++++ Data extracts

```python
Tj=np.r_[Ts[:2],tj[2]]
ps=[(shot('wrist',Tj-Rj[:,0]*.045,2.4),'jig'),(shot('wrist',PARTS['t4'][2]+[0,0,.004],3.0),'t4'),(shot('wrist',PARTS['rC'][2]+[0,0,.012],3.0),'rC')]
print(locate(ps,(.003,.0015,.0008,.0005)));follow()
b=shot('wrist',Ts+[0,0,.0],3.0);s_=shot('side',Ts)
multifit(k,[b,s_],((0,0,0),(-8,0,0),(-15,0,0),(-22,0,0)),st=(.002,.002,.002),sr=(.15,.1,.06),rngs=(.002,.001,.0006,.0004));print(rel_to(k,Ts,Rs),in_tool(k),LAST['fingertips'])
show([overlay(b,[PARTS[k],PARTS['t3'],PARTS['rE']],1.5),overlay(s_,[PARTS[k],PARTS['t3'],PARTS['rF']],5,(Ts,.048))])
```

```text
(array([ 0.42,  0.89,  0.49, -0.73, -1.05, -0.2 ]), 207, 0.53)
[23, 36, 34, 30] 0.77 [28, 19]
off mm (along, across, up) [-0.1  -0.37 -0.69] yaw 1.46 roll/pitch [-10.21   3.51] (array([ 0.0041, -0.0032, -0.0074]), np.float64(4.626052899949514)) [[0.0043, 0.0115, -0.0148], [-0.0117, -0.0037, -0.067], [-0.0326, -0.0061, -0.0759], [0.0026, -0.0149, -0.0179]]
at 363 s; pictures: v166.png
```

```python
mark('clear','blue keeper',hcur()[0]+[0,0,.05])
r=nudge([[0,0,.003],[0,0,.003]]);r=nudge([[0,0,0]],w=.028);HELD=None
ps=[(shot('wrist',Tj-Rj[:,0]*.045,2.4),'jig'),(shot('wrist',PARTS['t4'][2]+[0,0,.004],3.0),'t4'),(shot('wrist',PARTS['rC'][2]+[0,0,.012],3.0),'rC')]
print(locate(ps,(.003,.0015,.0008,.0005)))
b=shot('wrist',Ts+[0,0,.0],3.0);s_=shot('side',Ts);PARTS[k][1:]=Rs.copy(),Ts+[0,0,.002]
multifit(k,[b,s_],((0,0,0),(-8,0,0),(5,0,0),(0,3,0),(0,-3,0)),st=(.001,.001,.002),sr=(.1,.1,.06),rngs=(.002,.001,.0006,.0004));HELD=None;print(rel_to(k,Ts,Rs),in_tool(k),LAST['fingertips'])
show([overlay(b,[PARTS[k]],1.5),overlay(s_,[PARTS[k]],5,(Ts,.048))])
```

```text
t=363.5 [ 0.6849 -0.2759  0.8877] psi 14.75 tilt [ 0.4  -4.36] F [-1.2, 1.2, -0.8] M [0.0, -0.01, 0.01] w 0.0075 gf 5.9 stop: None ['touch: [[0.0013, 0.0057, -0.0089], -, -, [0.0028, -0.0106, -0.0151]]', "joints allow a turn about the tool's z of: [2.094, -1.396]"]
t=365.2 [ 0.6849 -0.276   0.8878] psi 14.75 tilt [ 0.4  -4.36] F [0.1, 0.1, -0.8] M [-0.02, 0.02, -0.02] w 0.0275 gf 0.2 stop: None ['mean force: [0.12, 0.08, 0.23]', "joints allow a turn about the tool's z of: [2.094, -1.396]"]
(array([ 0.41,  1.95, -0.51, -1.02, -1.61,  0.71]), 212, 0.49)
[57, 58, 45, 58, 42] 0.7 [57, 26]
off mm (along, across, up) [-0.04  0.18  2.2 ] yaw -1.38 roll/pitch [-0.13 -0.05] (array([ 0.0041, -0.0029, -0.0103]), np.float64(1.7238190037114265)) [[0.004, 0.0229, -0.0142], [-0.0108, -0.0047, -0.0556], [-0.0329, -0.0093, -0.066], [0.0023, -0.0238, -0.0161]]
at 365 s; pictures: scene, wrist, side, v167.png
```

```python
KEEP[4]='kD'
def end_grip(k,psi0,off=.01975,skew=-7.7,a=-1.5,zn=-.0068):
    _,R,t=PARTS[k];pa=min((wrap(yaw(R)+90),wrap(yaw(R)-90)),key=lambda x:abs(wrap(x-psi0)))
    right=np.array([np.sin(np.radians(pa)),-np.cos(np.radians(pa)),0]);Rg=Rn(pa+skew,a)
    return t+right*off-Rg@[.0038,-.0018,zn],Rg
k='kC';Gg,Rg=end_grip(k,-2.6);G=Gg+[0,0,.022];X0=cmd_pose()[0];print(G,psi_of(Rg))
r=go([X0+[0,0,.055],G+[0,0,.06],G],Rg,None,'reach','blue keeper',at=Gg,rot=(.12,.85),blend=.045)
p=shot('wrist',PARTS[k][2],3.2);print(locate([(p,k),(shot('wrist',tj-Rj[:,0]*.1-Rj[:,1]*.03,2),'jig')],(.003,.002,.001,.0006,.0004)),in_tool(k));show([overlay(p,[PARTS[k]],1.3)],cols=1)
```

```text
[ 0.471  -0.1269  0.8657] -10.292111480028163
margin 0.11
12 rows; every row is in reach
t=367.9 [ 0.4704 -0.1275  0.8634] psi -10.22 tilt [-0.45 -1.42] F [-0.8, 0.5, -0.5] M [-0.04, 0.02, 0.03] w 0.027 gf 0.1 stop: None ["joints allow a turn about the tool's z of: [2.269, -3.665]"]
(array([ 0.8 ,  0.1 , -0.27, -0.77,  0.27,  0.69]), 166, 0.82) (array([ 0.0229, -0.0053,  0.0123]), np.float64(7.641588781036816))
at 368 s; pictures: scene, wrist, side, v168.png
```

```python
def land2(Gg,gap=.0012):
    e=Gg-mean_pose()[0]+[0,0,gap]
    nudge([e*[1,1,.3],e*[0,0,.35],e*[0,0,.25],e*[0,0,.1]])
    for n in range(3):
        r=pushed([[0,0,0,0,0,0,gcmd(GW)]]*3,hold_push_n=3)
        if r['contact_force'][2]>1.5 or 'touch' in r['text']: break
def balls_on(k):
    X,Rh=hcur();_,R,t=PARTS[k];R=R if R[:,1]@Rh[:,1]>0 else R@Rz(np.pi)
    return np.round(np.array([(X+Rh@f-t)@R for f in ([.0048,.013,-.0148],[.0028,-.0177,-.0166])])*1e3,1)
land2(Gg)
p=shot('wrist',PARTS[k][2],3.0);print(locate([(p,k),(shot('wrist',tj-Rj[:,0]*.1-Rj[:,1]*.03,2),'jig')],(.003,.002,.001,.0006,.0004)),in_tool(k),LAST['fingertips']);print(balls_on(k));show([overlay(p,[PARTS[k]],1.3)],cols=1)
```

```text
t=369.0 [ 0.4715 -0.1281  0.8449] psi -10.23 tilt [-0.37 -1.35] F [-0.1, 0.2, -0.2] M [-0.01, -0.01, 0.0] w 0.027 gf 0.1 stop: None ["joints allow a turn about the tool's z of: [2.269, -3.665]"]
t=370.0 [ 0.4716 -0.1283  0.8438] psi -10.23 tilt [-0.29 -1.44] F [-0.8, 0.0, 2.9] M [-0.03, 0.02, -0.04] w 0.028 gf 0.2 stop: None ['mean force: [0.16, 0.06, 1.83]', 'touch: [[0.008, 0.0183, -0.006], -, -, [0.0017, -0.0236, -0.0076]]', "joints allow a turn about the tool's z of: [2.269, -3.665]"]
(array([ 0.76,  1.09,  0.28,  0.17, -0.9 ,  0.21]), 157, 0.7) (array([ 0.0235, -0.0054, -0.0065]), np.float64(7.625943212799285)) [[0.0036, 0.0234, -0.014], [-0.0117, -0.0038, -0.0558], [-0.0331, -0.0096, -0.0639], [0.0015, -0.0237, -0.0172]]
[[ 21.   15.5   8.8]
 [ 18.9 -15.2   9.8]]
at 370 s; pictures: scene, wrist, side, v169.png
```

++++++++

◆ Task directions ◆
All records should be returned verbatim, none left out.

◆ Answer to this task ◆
```python
Tj=np.r_[Ts[:2],tj[2]]
ps=[(shot('wrist',Tj-Rj[:,0]*.045,2.4),'jig'),(shot('wrist',PARTS['t4'][2]+[0,0,.004],3.0),'t4'),(shot('wrist',PARTS['rC'][2]+[0,0,.012],3.0),'rC')]
print(locate(ps,(.003,.0015,.0008,.0005)));follow()
b=shot('wrist',Ts+[0,0,.0],3.0);s_=shot('side',Ts)
multifit(k,[b,s_],((0,0,0),(-8,0,0),(-15,0,0),(-22,0,0)),st=(.002,.002,.002),sr=(.15,.1,.06),rngs=(.002,.001,.0006,.0004));print(rel_to(k,Ts,Rs),in_tool(k),LAST['fingertips'])
show([overlay(b,[PARTS[k],PARTS['t3'],PARTS['rE']],1.5),overlay(s_,[PARTS[k],PARTS['t3'],PARTS['rF']],5,(Ts,.048))])
```

```text
(array([ 0.42,  0.89,  0.49, -0.73, -1.05, -0.2 ]), 207, 0.53)
[23, 36, 34, 30] 0.77 [28, 19]
off mm (along, across, up) [-0.1  -0.37 -0.69] yaw 1.46 roll/pitch [-10.21   3.51] (array([ 0.0041, -0.0032, -0.0074]), np.float64(4.626052899949514)) [[0.0043, 0.0115, -0.0148], [-0.0117, -0.0037, -0.067], [-0.0326, -0.0061, -0.0759], [0.0026, -0.0149, -0.0179]]
at 363 s; pictures: v166.png
```

```python
mark('clear','blue keeper',hcur()[0]+[0,0,.05])
r=nudge([[0,0,.003],[0,0,.003]]);r=nudge([[0,0,0]],w=.028);HELD=None
ps=[(shot('wrist',Tj-Rj[:,0]*.045,2.4),'jig'),(shot('wrist',PARTS['t4'][2]+[0,0,.004],3.0),'t4'),(shot('wrist',PARTS['rC'][2]+[0,0,.012],3.0),'rC')]
print(locate(ps,(.003,.0015,.0008,.0005)))
b=shot('wrist',Ts+[0,0,.0],3.0);s_=shot('side',Ts);PARTS[k][1:]=Rs.copy(),Ts+[0,0,.002]
multifit(k,[b,s_],((0,0,0),(-8,0,0),(5,0,0),(0,3,0),(0,-3,0)),st=(.001,.001,.002),sr=(.1,.1,.06),rngs=(.002,.001,.0006,.0004));HELD=None;print(rel_to(k,Ts,Rs),in_tool(k),LAST['fingertips'])
show([overlay(b,[PARTS[k]],1.5),overlay(s_,[PARTS[k]],5,(Ts,.048))])
```

```text
t=363.5 [ 0.6849 -0.2759  0.8877] psi 14.75 tilt [ 0.4  -4.36] F [-1.2, 1.2, -0.8] M [0.0, -0.01, 0.01] w 0.0075 gf 5.9 stop: None ['touch: [[0.0013, 0.0057, -0.0089], -, -, [0.0028, -0.0106, -0.0151]]', "joints allow a turn about the tool's z of: [2.094, -1.396]"]
t=365.2 [ 0.6849 -0.276   0.8878] psi 14.75 tilt [ 0.4  -4.36] F [0.1, 0.1, -0.8] M [-0.02, 0.02, -0.02] w 0.0275 gf 0.2 stop: None ['mean force: [0.12, 0.08, 0.23]', "joints allow a turn about the tool's z of: [2.094, -1.396]"]
(array([ 0.41,  1.95, -0.51, -1.02, -1.61,  0.71]), 212, 0.49)
[57, 58, 45, 58, 42] 0.7 [57, 26]
off mm (along, across, up) [-0.04  0.18  2.2 ] yaw -1.38 roll/pitch [-0.13 -0.05] (array([ 0.0041, -0.0029, -0.0103]), np.float64(1.7238190037114265)) [[0.004, 0.0229, -0.0142], [-0.0108, -0.0047, -0.0556], [-0.0329, -0.0093, -0.066], [0.0023, -0.0238, -0.0161]]
at 365 s; pictures: scene, wrist, side, v167.png
```

```python
KEEP[4]='kD'
def end_grip(k,psi0,off=.01975,skew=-7.7,a=-1.5,zn=-.0068):
    _,R,t=PARTS[k];pa=min((wrap(yaw(R)+90),wrap(yaw(R)-90)),key=lambda x:abs(wrap(x-psi0)))
    right=np.array([np.sin(np.radians(pa)),-np.cos(np.radians(pa)),0]);Rg=Rn(pa+skew,a)
    return t+right*off-Rg@[.0038,-.0018,zn],Rg
k='kC';Gg,Rg=end_grip(k,-2.6);G=Gg+[0,0,.022];X0=cmd_pose()[0];print(G,psi_of(Rg))
r=go([X0+[0,0,.055],G+[0,0,.06],G],Rg,None,'reach','blue keeper',at=Gg,rot=(.12,.85),blend=.045)
p=shot('wrist',PARTS[k][2],3.2);print(locate([(p,k),(shot('wrist',tj-Rj[:,0]*.1-Rj[:,1]*.03,2),'jig')],(.003,.002,.001,.0006,.0004)),in_tool(k));show([overlay(p,[PARTS[k]],1.3)],cols=1)
```

```text
[ 0.471  -0.1269  0.8657] -10.292111480028163
margin 0.11
12 rows; every row is in reach
t=367.9 [ 0.4704 -0.1275  0.8634] psi -10.22 tilt [-0.45 -1.42] F [-0.8, 0.5, -0.5] M [-0.04, 0.02, 0.03] w 0.027 gf 0.1 stop: None ["joints allow a turn about the tool's z of: [2.269, -3.665]"]
(array([ 0.8 ,  0.1 , -0.27, -0.77,  0.27,  0.69]), 166, 0.82) (array([ 0.0229, -0.0053,  0.0123]), np.float64(7.641588781036816))
at 368 s; pictures: scene, wrist, side, v168.png
```

```python
def land2(Gg,gap=.0012):
    e=Gg-mean_pose()[0]+[0,0,gap]
    nudge([e*[1,1,.3],e*[0,0,.35],e*[0,0,.25],e*[0,0,.1]])
    for n in range(3):
        r=pushed([[0,0,0,0,0,0,gcmd(GW)]]*3,hold_push_n=3)
        if r['contact_force'][2]>1.5 or 'touch' in r['text']: break
def balls_on(k):
    X,Rh=hcur();_,R,t=PARTS[k];R=R if R[:,1]@Rh[:,1]>0 else R@Rz(np.pi)
    return np.round(np.array([(X+Rh@f-t)@R for f in ([.0048,.013,-.0148],[.0028,-.0177,-.0166])])*1e3,1)
land2(Gg)
p=shot('wrist',PARTS[k][2],3.0);print(locate([(p,k),(shot('wrist',tj-Rj[:,0]*.1-Rj[:,1]*.03,2),'jig')],(.003,.002,.001,.0006,.0004)),in_tool(k),LAST['fingertips']);print(balls_on(k));show([overlay(p,[PARTS[k]],1.3)],cols=1)
```

```text
t=369.0 [ 0.4715 -0.1281  0.8449] psi -10.23 tilt [-0.37 -1.35] F [-0.1, 0.2, -0.2] M [-0.01, -0.01, 0.0] w 0.027 gf 0.1 stop: None ["joints allow a turn about the tool's z of: [2.269, -3.665]"]
t=370.0 [ 0.4716 -0.1283  0.8438] psi -10.23 tilt [-0.29 -1.44] F [-0.8, 0.0, 2.9] M [-0.03, 0.02, -0.04] w 0.028 gf 0.2 stop: None ['mean force: [0.16, 0.06, 1.83]', 'touch: [[0.008, 0.0183, -0.006], -, -, [0.0017, -0.0236, -0.0076]]', "joints allow a turn about the tool's z of: [2.269, -3.665]"]
(array([ 0.76,  1.09,  0.28,  0.17, -0.9 ,  0.21]), 157, 0.7) (array([ 0.0235, -0.0054, -0.0065]), np.float64(7.625943212799285)) [[0.0036, 0.0234, -0.014], [-0.0117, -0.0038, -0.0558], [-0.0331, -0.0096, -0.0639], [0.0015, -0.0237, -0.0172]]
[[ 21.   15.5   8.8]
 [ 18.9 -15.2   9.8]]
at 370 s; pictures: scene, wrist, side, v169.png
```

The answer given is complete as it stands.